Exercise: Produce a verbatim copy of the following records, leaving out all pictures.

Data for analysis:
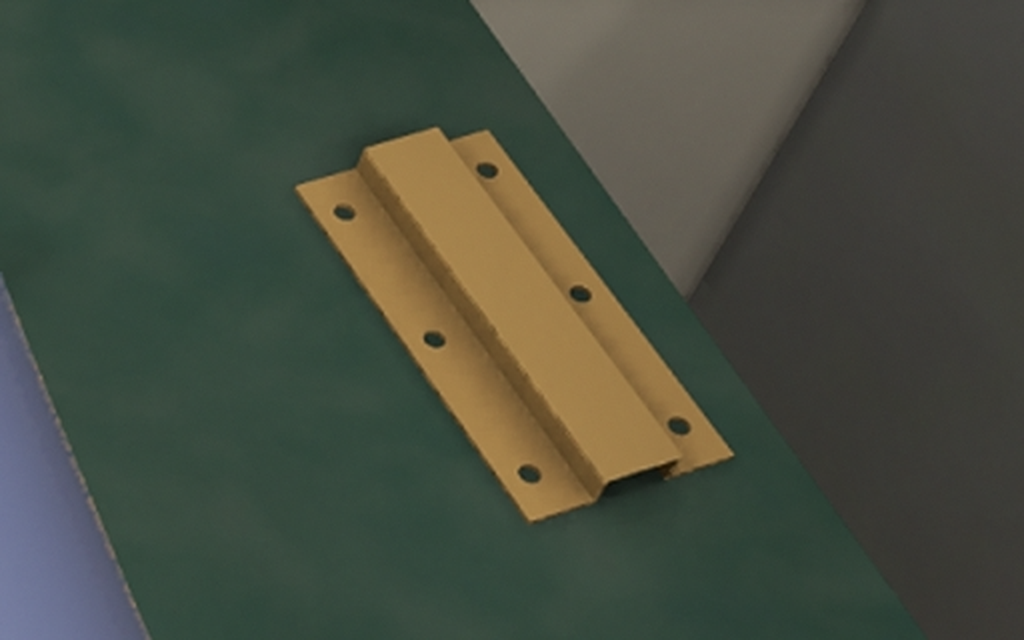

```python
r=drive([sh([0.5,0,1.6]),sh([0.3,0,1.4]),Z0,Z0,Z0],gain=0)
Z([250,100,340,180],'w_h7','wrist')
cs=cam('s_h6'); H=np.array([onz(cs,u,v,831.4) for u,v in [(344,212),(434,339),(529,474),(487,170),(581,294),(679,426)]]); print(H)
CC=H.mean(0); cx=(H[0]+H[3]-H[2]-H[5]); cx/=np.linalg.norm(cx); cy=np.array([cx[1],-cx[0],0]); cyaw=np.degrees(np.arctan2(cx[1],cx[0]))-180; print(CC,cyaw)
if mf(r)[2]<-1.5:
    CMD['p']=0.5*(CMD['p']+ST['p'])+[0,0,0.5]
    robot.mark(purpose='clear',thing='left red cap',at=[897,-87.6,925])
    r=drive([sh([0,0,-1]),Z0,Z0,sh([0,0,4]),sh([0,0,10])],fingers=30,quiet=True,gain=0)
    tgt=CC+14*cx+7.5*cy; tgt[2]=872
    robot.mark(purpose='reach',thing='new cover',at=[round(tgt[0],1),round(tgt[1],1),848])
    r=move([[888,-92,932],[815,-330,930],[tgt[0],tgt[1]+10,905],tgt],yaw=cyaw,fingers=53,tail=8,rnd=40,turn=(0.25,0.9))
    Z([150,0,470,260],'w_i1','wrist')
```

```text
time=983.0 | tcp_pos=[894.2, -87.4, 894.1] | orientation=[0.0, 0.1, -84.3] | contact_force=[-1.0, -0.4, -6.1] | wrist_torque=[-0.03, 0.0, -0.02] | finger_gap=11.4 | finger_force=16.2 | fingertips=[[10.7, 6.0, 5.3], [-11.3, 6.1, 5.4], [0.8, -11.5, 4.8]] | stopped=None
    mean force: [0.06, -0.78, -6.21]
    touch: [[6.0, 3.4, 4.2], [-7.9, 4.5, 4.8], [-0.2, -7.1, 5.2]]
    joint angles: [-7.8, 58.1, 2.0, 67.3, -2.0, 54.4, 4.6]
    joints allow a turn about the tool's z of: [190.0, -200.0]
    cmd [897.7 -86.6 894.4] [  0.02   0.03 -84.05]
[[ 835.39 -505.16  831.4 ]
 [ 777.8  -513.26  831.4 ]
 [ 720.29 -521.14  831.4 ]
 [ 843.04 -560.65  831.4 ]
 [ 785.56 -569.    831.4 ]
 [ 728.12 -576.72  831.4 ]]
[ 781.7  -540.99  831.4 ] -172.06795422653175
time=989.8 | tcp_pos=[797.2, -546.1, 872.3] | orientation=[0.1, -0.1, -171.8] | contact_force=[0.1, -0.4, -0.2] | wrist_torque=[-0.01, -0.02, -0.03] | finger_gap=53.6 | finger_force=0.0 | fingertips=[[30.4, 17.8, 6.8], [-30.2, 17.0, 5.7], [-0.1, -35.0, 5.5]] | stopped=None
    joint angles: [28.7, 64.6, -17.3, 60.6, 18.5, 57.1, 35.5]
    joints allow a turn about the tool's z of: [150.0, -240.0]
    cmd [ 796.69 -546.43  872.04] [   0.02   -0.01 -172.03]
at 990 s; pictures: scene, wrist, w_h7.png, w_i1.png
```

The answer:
```python
r=drive([sh([0.5,0,1.6]),sh([0.3,0,1.4]),Z0,Z0,Z0],gain=0)
Z([250,100,340,180],'w_h7','wrist')
cs=cam('s_h6'); H=np.array([onz(cs,u,v,831.4) for u,v in [(344,212),(434,339),(529,474),(487,170),(581,294),(679,426)]]); print(H)
CC=H.mean(0); cx=(H[0]+H[3]-H[2]-H[5]); cx/=np.linalg.norm(cx); cy=np.array([cx[1],-cx[0],0]); cyaw=np.degrees(np.arctan2(cx[1],cx[0]))-180; print(CC,cyaw)
if mf(r)[2]<-1.5:
    CMD['p']=0.5*(CMD['p']+ST['p'])+[0,0,0.5]
    robot.mark(purpose='clear',thing='left red cap',at=[897,-87.6,925])
    r=drive([sh([0,0,-1]),Z0,Z0,sh([0,0,4]),sh([0,0,10])],fingers=30,quiet=True,gain=0)
    tgt=CC+14*cx+7.5*cy; tgt[2]=872
    robot.mark(purpose='reach',thing='new cover',at=[round(tgt[0],1),round(tgt[1],1),848])
    r=move([[888,-92,932],[815,-330,930],[tgt[0],tgt[1]+10,905],tgt],yaw=cyaw,fingers=53,tail=8,rnd=40,turn=(0.25,0.9))
    Z([150,0,470,260],'w_i1','wrist')
```

```text
time=983.0 | tcp_pos=[894.2, -87.4, 894.1] | orientation=[0.0, 0.1, -84.3] | contact_force=[-1.0, -0.4, -6.1] | wrist_torque=[-0.03, 0.0, -0.02] | finger_gap=11.4 | finger_force=16.2 | fingertips=[[10.7, 6.0, 5.3], [-11.3, 6.1, 5.4], [0.8, -11.5, 4.8]] | stopped=None
    mean force: [0.06, -0.78, -6.21]
    touch: [[6.0, 3.4, 4.2], [-7.9, 4.5, 4.8], [-0.2, -7.1, 5.2]]
    joint angles: [-7.8, 58.1, 2.0, 67.3, -2.0, 54.4, 4.6]
    joints allow a turn about the tool's z of: [190.0, -200.0]
    cmd [897.7 -86.6 894.4] [  0.02   0.03 -84.05]
[[ 835.39 -505.16  831.4 ]
 [ 777.8  -513.26  831.4 ]
 [ 720.29 -521.14  831.4 ]
 [ 843.04 -560.65  831.4 ]
 [ 785.56 -569.    831.4 ]
 [ 728.12 -576.72  831.4 ]]
[ 781.7  -540.99  831.4 ] -172.06795422653175
time=989.8 | tcp_pos=[797.2, -546.1, 872.3] | orientation=[0.1, -0.1, -171.8] | contact_force=[0.1, -0.4, -0.2] | wrist_torque=[-0.01, -0.02, -0.03] | finger_gap=53.6 | finger_force=0.0 | fingertips=[[30.4, 17.8, 6.8], [-30.2, 17.0, 5.7], [-0.1, -35.0, 5.5]] | stopped=None
    joint angles: [28.7, 64.6, -17.3, 60.6, 18.5, 57.1, 35.5]
    joints allow a turn about the tool's z of: [150.0, -240.0]
    cmd [ 796.69 -546.43  872.04] [   0.02   -0.01 -172.03]
at 990 s; pictures: scene, wrist, w_h7.png, w_i1.png
```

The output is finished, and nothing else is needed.